The first case I will discuss disregarded the corporate form and ruled in favor of protecting the NAACP from the State of Alabama’s efforts to prevent it from acting against racial injustice in that state. During the civil rights movement of the 1950s and 1960s, Southern state governments viewed the NAACP, a non-profit New York corporation, as a subversive organization. John Patterson, Attorney General of Alabama in the 1950s, sued the NAACP for failing to register as a “foreign corporation.” As part of the lawsuit, Patterson demanded that the NAACP turn over various corporate records, including a list of its members. The organization did not want to reveal its membership list to the State of Alabama, fearing that its members would face legal action, harassment, or worse at the hand of the State of Alabama and other white supremacists resisting the NAACP’s demands for racial equality. When the Supreme Court ruled in favor of the NAACP’s right to keep its membership list secret, it did not hold that the NAACP itself had the freedom of association that protects membership organizations from government intervention. Rather, as Winkler describes it, the Court “pierced the corporate veil” and held that the members’ associational rights trumped the state’s demand for the group’s membership list.
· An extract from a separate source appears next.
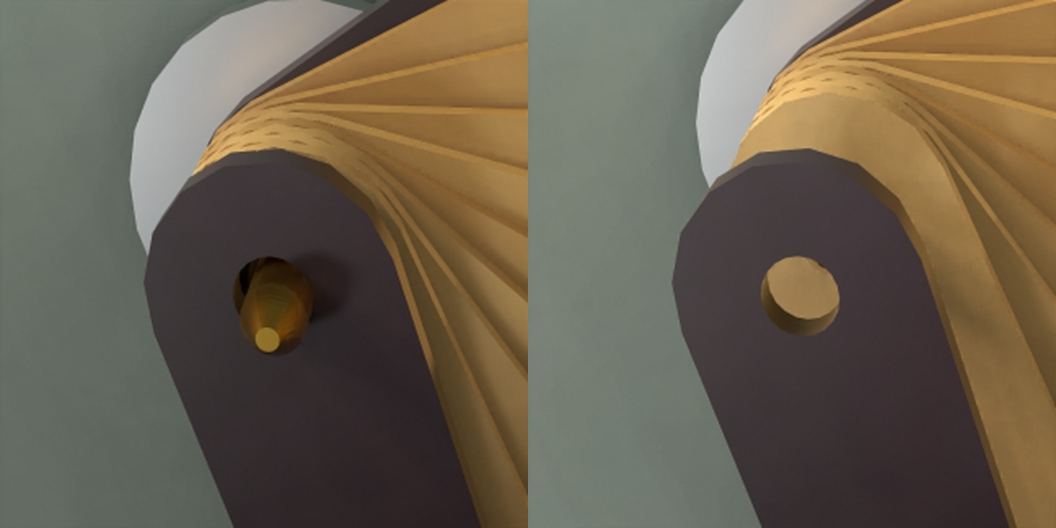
The second case arose in the Virginia state courts and resulted in the Virginia Supreme Court recognizing the corporate form and ruling in favor of the interests of the racial minority. The People’s Pleasure Park Company was a Virginia corporation owned by Joseph Johnson, a black former slave. The corporation opened an amusement park near Richmond in 1906 to serve blacks who would have been excluded from the many whites only places of amusement in the area under Jim Crow. The park’s white neighbors were unhappy about the presence of blacks in their community, and they sued to shut the park down, pointing to a restrictive covenant in the title to the land on which the park was located that prohibited the sale of the land to “‘a person or persons of African descent’ or any other ‘colored person.’” Surprisingly, the Virginia Supreme Court ruled in favor of the corporation, holding that the corporation itself was a person separate and apart from its members, and as an artificial entity had no racial identity. Here, ignoring the corporation’s membership worked in favor of the rights of the members, while in the Alabama case, the Supreme Court’s decision to focus on the corporation’s members and ignore the corporation itself had the same effect.
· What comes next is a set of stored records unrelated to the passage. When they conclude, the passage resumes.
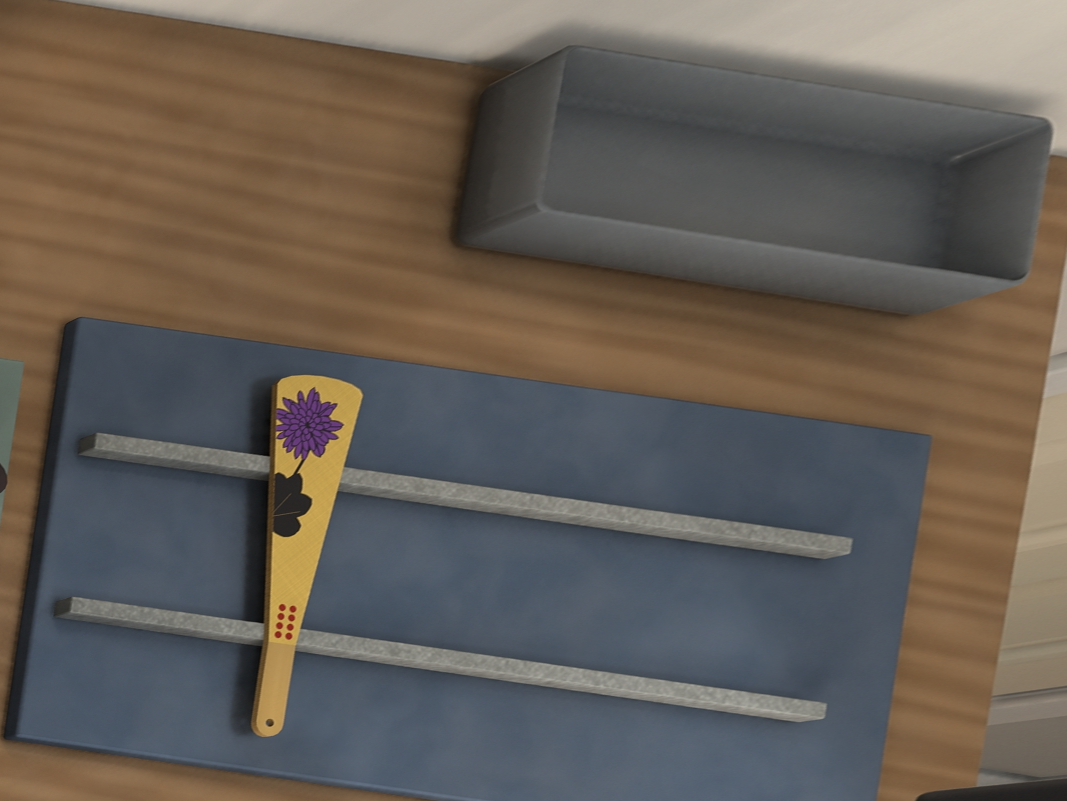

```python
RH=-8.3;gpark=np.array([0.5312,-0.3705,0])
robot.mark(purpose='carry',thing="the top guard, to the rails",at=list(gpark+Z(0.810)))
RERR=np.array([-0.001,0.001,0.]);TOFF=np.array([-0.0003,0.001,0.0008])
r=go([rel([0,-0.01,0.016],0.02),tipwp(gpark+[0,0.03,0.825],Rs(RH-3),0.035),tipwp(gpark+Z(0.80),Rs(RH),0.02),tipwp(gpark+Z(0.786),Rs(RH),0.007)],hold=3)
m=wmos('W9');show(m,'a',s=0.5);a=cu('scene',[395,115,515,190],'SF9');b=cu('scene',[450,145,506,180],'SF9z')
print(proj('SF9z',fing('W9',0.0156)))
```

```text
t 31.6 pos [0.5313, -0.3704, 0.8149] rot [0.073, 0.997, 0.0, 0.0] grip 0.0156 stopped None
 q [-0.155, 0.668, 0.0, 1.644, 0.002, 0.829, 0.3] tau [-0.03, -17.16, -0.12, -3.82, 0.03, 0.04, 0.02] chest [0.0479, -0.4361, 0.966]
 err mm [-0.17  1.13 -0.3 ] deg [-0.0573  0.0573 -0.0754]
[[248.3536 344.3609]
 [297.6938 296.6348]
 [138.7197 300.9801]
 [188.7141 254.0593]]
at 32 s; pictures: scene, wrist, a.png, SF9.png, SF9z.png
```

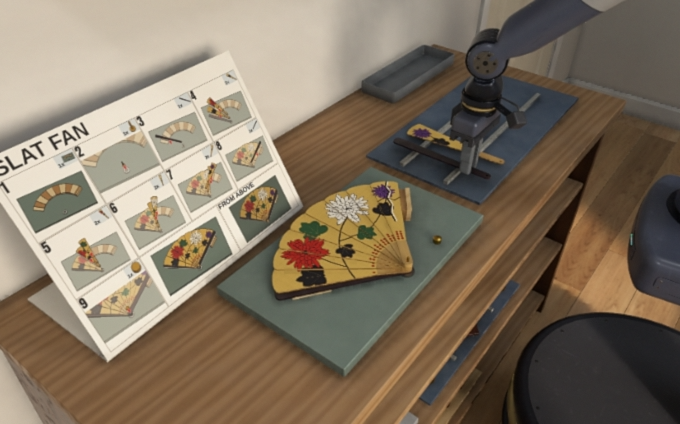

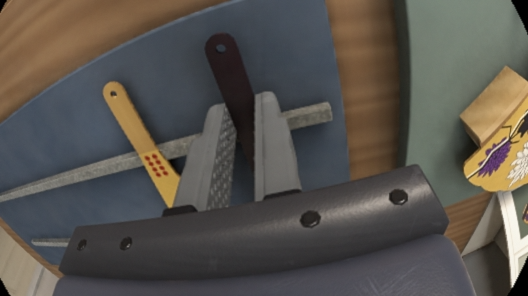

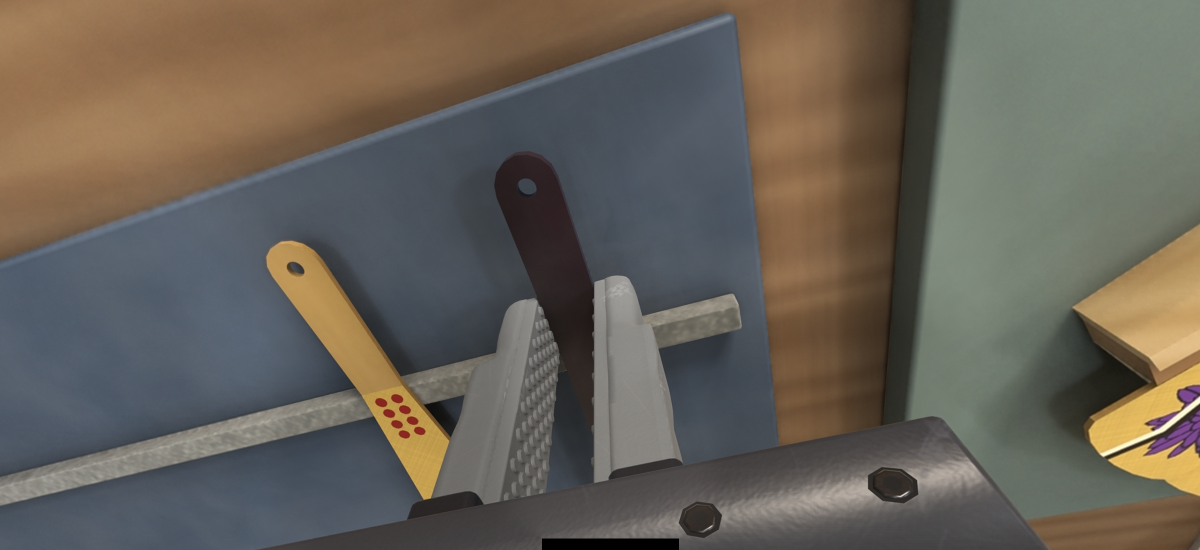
Through these and additional cases, Winkler analyzes the interaction of racial justice and the corporate status in American constitutional law. Unfortunately, issues of racial justice occupy only a small portion of Winkler’s book. In a sense this is understandable since, as Winkler notes, the Supreme Court has addressed many more cases involving the status and rights of corporations than cases involving race discrimination and constitutional rights of individuals. Yet, given the centrality of race to the history of the United States and its law, I am left with a sense that there is more to say. Has the Court’s historical focus on corporate rights crowded out efforts to protect individual rights, including the rights of racial minorities? What about the involvement of so many corporations in the perpetuation of the badges and incidents of slavery, such as discriminatory lending and insurance practices that prevented generations of black Americans from sharing in the wealth that has been generated by appreciation in the value of real estate? Do today’s corporations have a moral obligation to right these wrongs, through reparations or special treatment of disadvantaged persons?

My wish that Winkler had paid more attention to the race problem that continues to bedevil American society and law is actually a compliment: this book is so rewarding and enjoyable that I wanted more of the same applied to my areas of special interest. My bottom line is that anyone who is troubled by or interested in the controversy over recognizing corporate rights in Citizens United and other cases would do well to read We the Corporations. I expect it will be recognized, deservedly, as an important work in American legal history.